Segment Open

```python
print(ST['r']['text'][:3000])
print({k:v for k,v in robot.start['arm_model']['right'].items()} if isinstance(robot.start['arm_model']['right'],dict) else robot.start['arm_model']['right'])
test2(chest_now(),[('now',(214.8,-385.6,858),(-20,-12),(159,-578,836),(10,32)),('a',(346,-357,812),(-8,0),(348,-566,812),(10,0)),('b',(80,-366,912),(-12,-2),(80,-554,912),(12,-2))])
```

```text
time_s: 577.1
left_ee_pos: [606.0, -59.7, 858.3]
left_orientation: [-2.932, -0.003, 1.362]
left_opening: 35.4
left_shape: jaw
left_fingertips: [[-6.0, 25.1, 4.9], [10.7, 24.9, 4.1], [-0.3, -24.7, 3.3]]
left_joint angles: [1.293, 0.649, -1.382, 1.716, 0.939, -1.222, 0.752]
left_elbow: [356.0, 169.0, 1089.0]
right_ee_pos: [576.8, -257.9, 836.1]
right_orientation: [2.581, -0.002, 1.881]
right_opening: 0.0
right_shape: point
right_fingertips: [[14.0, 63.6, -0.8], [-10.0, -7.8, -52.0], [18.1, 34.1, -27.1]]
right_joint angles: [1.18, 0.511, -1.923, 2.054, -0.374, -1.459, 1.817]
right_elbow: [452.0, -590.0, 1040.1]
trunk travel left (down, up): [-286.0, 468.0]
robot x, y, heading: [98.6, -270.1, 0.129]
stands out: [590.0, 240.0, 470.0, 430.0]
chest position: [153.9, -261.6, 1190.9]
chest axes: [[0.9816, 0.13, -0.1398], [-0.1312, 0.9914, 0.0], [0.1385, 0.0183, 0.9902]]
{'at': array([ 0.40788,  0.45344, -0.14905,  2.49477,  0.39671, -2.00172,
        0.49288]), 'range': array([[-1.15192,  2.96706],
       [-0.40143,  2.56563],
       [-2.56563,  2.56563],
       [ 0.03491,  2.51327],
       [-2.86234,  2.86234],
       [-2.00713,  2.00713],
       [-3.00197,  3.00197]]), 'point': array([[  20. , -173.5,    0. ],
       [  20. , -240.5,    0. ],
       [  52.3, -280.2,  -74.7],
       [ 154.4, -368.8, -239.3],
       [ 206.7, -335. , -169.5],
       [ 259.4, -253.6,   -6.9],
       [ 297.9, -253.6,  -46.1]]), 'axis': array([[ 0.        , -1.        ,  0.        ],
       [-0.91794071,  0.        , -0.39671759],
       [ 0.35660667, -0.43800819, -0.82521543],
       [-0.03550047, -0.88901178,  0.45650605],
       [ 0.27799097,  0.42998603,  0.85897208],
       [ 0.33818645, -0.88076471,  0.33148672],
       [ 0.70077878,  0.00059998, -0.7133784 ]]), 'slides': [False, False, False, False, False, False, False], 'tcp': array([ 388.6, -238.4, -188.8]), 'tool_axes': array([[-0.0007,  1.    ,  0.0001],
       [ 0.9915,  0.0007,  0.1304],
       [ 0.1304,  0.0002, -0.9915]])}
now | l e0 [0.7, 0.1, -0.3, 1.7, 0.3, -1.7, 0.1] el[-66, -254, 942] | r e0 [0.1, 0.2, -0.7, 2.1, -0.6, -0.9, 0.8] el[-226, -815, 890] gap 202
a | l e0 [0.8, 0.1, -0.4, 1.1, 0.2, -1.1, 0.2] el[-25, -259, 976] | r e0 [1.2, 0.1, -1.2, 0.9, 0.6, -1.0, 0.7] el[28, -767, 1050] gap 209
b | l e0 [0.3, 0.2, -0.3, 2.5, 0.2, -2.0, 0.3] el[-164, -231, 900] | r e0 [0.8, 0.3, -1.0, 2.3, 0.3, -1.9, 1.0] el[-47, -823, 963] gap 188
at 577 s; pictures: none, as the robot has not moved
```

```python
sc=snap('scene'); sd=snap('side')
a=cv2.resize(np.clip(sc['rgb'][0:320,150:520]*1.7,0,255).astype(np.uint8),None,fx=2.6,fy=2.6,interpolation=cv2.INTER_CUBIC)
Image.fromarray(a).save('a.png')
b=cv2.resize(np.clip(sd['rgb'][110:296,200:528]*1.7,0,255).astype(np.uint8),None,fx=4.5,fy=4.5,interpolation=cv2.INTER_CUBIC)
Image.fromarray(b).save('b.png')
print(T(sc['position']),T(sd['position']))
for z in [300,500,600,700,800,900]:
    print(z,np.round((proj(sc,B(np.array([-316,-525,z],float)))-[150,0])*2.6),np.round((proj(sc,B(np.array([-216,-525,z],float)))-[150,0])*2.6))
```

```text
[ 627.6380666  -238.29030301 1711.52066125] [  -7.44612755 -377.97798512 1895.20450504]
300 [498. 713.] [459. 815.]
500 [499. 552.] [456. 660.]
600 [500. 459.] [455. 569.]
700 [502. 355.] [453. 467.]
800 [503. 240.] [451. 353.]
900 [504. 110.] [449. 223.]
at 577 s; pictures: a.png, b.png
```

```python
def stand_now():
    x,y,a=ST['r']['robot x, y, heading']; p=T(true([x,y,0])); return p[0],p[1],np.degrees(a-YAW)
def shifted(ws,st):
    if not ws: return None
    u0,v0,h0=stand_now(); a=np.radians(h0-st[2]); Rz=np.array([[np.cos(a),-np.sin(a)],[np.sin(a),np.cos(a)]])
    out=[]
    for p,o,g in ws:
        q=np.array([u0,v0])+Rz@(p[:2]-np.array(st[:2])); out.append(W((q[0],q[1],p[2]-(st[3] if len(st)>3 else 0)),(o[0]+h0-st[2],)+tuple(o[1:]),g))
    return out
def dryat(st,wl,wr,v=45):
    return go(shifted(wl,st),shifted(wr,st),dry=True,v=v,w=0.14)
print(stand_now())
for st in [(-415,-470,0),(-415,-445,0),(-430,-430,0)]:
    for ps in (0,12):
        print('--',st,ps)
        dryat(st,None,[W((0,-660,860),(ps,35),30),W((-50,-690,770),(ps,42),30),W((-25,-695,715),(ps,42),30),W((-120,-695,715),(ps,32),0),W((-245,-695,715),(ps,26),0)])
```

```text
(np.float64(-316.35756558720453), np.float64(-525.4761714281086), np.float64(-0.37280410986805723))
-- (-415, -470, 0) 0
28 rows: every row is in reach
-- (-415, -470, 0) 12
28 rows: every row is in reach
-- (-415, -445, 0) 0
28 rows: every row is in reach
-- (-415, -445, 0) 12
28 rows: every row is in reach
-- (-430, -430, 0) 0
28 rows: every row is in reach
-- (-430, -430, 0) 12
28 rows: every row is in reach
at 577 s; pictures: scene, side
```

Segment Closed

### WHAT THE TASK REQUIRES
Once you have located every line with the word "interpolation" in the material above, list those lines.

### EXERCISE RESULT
a=cv2.resize(np.clip(sc['rgb'][0:320,150:520]*1.7,0,255).astype(np.uint8),None,fx=2.6,fy=2.6,interpolation=cv2.INTER_CUBIC)
b=cv2.resize(np.clip(sd['rgb'][110:296,200:528]*1.7,0,255).astype(np.uint8),None,fx=4.5,fy=4.5,interpolation=cv2.INTER_CUBIC)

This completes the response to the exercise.